Although his 29-55 record was a major factor in his dismissal, Edgar came to Duquesne after a very successful run as coach of Murray State, where he spent four seasons and led the Racers to a 79-40 mark, two NCAA Tournament appearances and one trip to the NIT.

"Despite my three years at Duquesne, I'm proud of my resume," said Edgar, who also has served as an assistant at Tulsa, Arkansas and Texas Christian.

Nee, who has won a total of 404 games during his long coaching career, is just 36-71 at Duquesne following Sunday's 83-70 victory over St. Bonaventure at Palumbo Center. He is fed up with the program's lack of progress before, during and after his arrival and feels the school is continuing to approach the situation with a passive attitude.

"We're in an uncompetitive situation here," Nee said in a story published Sunday in the Pittsburgh Tribune-Review. "No one's helping me. We're not getting any help from any other direction. You want to blame the coach• Blame him ... But you go (John) Carroll, (Scott) Edgar, (Darelle) Porter, Nee -- nothing's changed since Carroll was here."

And, Edgar, for one, said he understands Nee's plight. The Dukes haven't enjoyed a winning season since the 1993-94 team, under Carroll, posted a 17-13 record and played into the second round of the NIT. This season, they are saddled with a 5-14 record, including Sunday's victory, and have lost to city rivals Pitt and Robert Morris.

"There's some things that are going to have to be changed. We're going to have to make a commitment, or we should go to another league," Nee said.

He is unhappy that a proposed expansion of Palumbo Center, which was to be part of an overall makeover of the campus, has yet to get under way, despite the university having publicly announced plans nearly a year ago. The school said it would improve the 17-year-old, 6,200-seat arena by adding a recruiting center, new office space and an improved weight room.

Duquesne reportedly since has agreed to a revised plan with the city to expand the campus along Forbes Avenue, near Palumbo Center.
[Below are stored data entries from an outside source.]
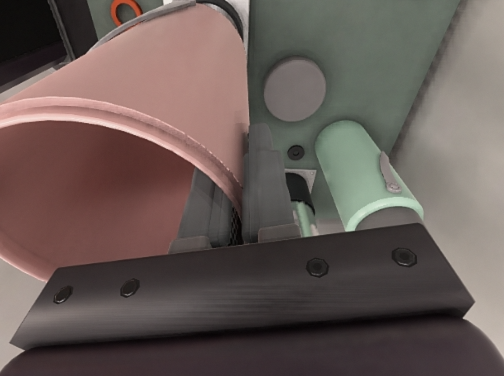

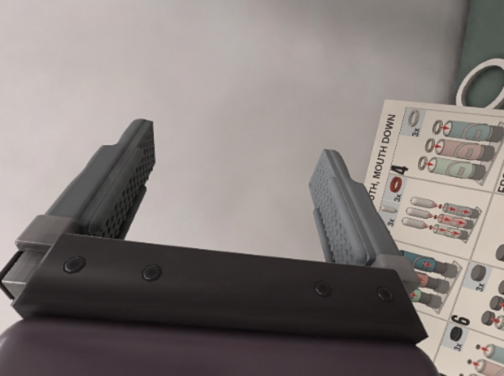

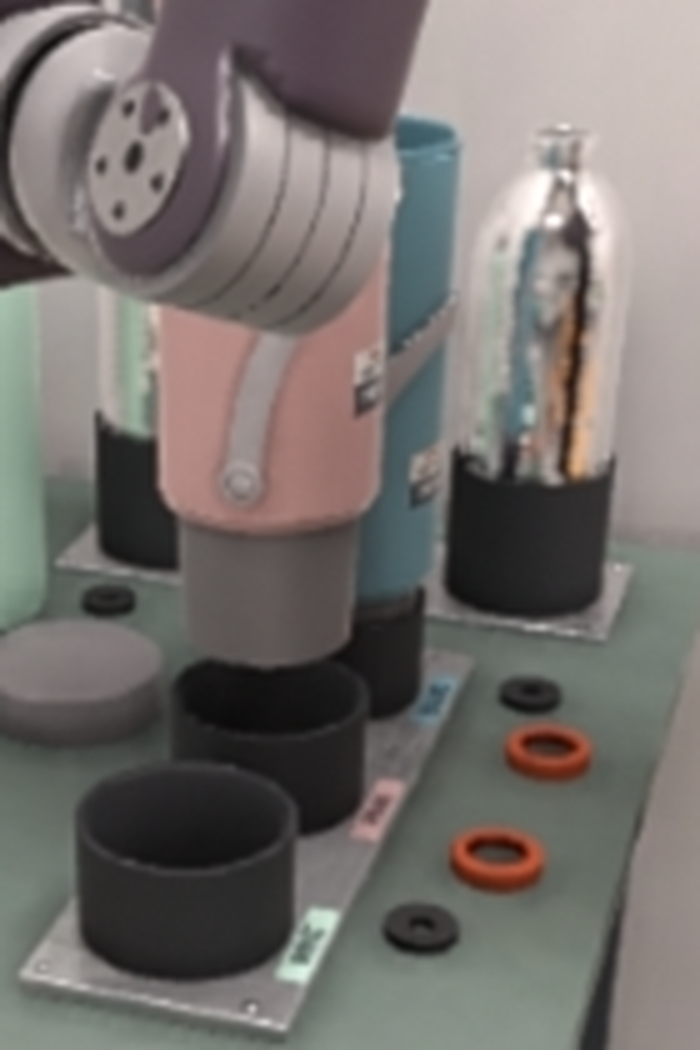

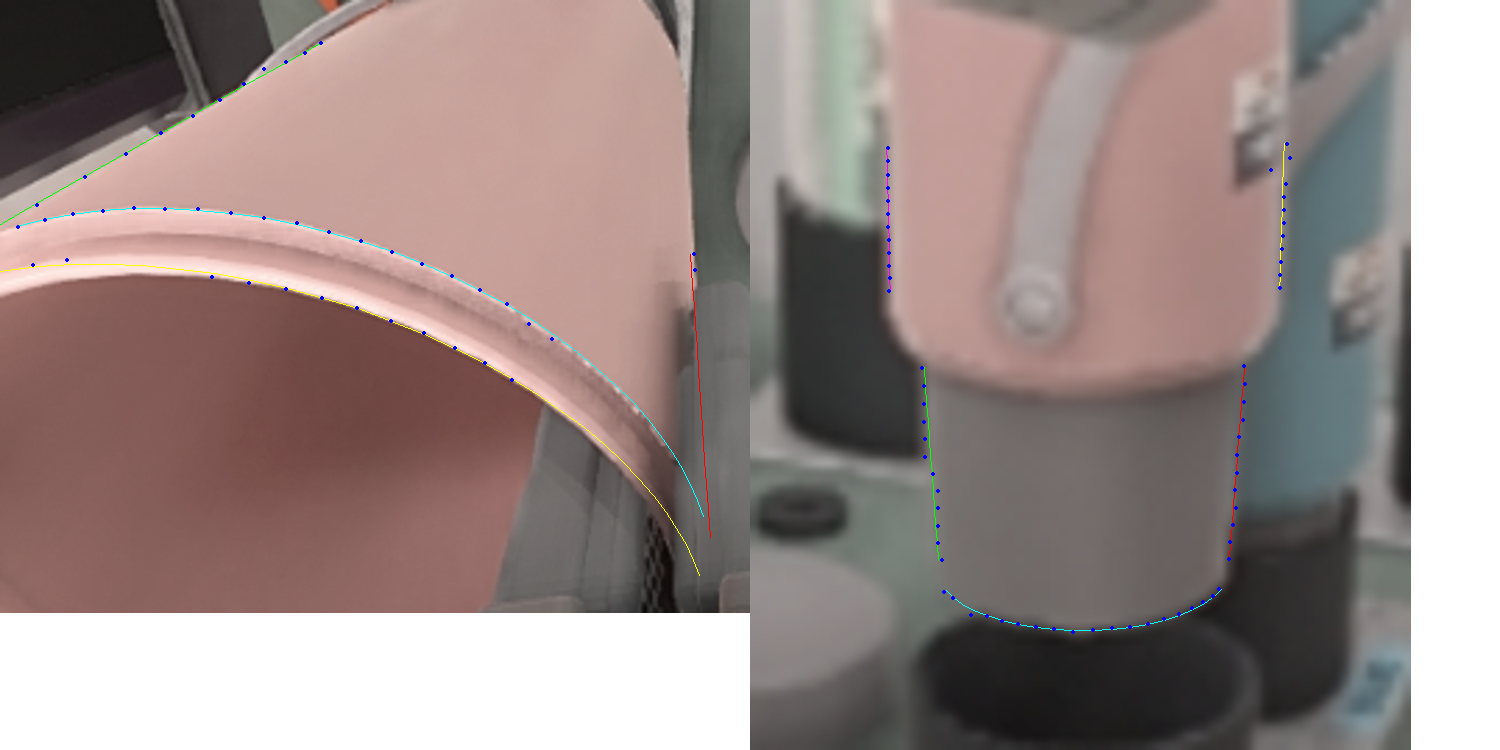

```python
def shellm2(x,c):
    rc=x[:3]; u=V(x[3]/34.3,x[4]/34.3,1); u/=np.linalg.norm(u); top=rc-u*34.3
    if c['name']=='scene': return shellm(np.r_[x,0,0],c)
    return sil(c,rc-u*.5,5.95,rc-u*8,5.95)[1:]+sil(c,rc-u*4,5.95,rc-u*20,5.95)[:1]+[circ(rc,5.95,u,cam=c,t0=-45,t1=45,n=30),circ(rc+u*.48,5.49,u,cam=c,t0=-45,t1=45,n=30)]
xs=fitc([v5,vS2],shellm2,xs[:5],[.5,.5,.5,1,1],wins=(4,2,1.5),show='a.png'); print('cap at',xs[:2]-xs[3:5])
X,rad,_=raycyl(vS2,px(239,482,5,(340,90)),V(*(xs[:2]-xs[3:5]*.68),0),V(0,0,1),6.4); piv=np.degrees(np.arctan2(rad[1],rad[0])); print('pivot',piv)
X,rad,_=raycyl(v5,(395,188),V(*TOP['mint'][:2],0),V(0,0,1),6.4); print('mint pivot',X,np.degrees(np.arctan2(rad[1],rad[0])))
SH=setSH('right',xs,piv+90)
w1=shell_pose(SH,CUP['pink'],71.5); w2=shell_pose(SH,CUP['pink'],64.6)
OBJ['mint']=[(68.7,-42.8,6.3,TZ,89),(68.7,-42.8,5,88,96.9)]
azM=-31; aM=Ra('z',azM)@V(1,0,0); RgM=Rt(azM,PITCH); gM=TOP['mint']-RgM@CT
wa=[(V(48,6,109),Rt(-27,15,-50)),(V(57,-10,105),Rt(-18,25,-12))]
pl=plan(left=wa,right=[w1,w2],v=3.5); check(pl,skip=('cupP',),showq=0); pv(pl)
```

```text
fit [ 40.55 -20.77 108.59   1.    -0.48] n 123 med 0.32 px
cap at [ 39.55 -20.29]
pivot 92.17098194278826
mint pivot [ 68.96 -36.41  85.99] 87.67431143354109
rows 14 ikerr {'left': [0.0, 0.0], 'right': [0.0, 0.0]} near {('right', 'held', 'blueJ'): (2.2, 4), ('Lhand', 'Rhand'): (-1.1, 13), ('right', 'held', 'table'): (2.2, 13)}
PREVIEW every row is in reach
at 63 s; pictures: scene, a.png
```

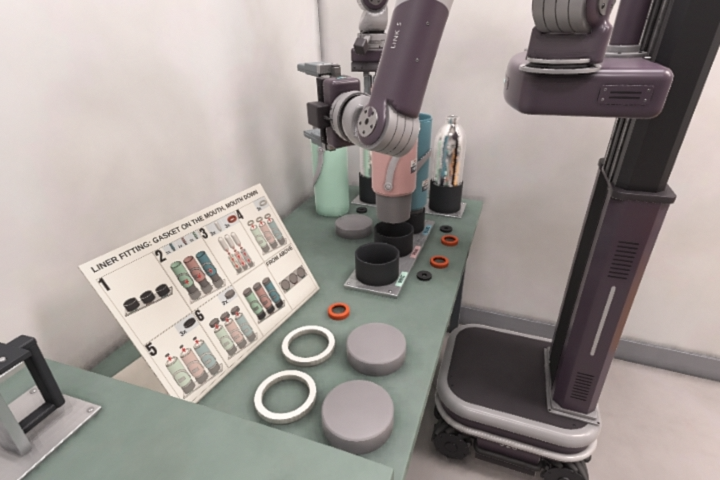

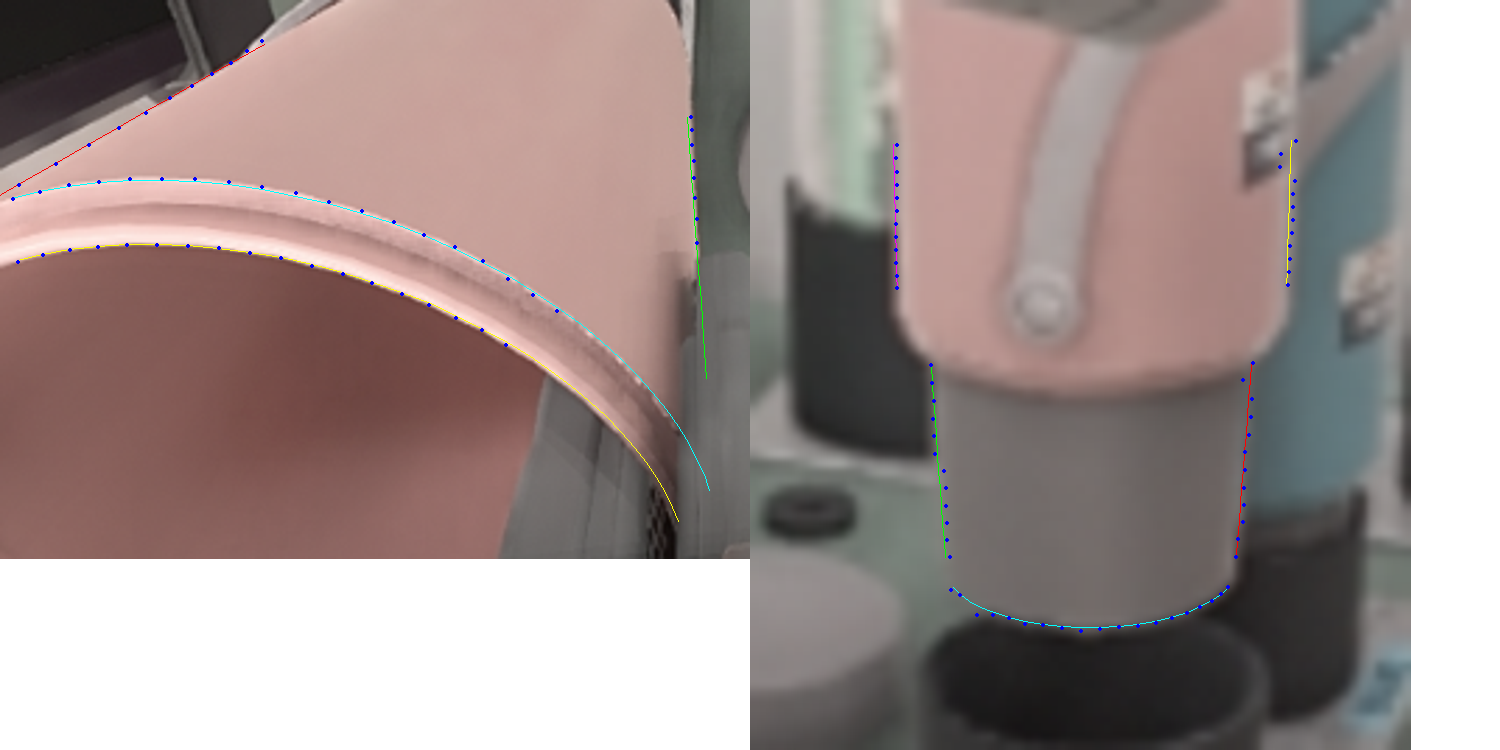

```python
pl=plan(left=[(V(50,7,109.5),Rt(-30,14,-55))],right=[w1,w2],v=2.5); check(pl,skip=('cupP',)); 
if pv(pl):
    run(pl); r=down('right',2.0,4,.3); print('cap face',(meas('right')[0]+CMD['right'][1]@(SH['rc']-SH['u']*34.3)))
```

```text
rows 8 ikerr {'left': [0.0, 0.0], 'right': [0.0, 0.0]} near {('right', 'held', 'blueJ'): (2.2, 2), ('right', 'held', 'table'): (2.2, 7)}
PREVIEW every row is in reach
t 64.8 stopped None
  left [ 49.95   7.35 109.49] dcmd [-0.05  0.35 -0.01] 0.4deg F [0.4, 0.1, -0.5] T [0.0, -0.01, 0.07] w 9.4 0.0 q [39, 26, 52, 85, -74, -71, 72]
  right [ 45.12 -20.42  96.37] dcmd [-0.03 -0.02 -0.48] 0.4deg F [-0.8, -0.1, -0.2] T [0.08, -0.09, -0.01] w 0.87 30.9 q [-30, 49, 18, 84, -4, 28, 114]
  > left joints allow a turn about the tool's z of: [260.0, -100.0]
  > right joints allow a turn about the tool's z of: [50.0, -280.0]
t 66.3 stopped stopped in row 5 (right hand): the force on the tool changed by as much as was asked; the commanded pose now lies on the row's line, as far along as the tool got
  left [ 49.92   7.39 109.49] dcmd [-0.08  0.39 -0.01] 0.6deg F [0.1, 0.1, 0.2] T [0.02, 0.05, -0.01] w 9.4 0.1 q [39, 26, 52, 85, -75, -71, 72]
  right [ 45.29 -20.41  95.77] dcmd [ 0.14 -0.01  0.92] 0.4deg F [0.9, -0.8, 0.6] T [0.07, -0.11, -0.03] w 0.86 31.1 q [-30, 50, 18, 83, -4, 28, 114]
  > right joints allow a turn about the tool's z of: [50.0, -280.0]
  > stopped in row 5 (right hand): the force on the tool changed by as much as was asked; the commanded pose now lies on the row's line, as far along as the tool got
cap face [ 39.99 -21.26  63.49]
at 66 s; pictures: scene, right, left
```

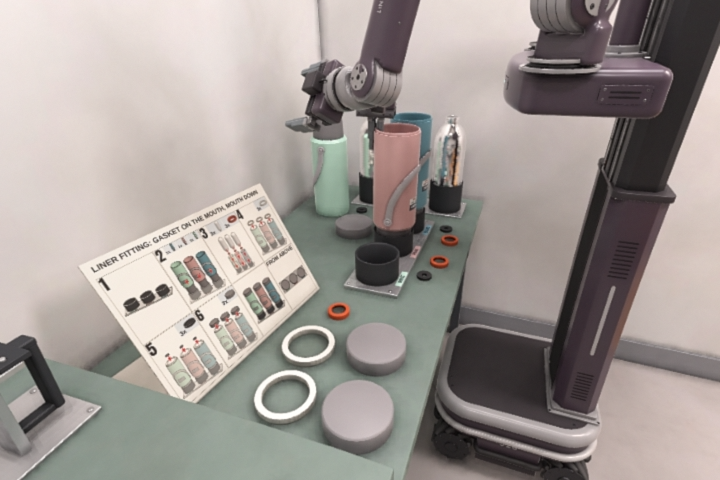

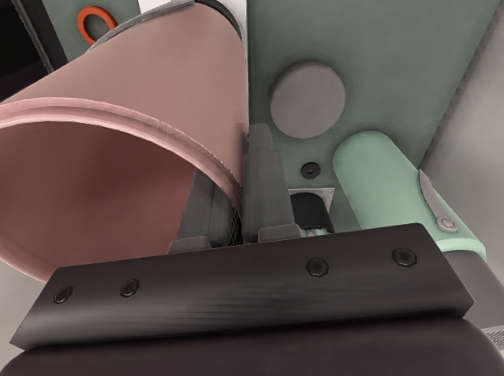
The agreement, which may cost as much as $70 million, is to include an athletic and recreation complex.

But school officials have been reluctant to respond publicly to Nee's concerns, though sources say there has been increased tension between the two sides.

"I've said all along, we're not going to comment on the current season until after it's over," athletic director Brian Colleary said. "I don't think that would be fair to our student-athletes."